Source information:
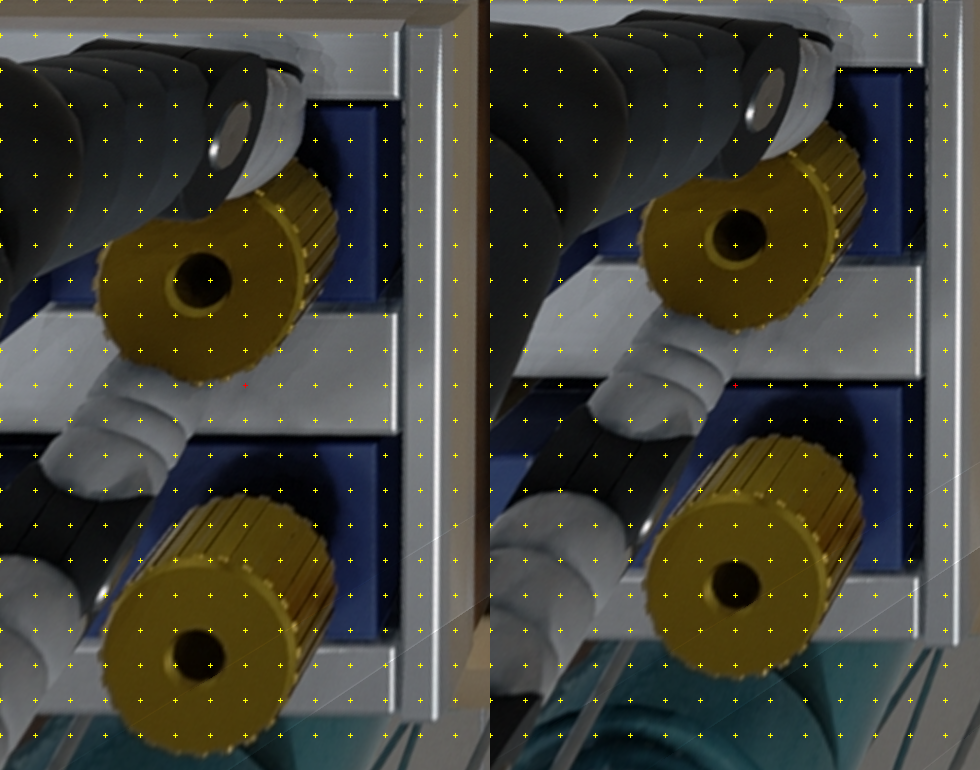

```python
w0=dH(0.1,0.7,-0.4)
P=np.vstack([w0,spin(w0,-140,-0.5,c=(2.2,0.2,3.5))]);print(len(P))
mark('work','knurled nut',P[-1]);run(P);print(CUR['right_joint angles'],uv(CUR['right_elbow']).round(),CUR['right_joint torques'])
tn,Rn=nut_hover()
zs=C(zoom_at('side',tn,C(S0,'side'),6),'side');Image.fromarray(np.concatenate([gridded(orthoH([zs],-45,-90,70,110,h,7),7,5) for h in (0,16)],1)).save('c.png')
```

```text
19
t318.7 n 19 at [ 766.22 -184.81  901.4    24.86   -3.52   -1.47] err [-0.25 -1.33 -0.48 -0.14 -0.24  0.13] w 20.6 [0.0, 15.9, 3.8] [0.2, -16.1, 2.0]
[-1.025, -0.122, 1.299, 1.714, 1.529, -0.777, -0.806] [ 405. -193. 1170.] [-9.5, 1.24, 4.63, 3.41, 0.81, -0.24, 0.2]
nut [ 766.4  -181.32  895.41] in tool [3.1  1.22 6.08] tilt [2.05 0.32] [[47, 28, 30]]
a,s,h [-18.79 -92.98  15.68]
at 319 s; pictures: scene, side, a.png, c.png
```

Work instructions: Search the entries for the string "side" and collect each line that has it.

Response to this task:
zs=C(zoom_at('side',tn,C(S0,'side'),6),'side');Image.fromarray(np.concatenate([gridded(orthoH([zs],-45,-90,70,110,h,7),7,5) for h in (0,16)],1)).save('c.png')
at 319 s; pictures: scene, side, a.png, c.png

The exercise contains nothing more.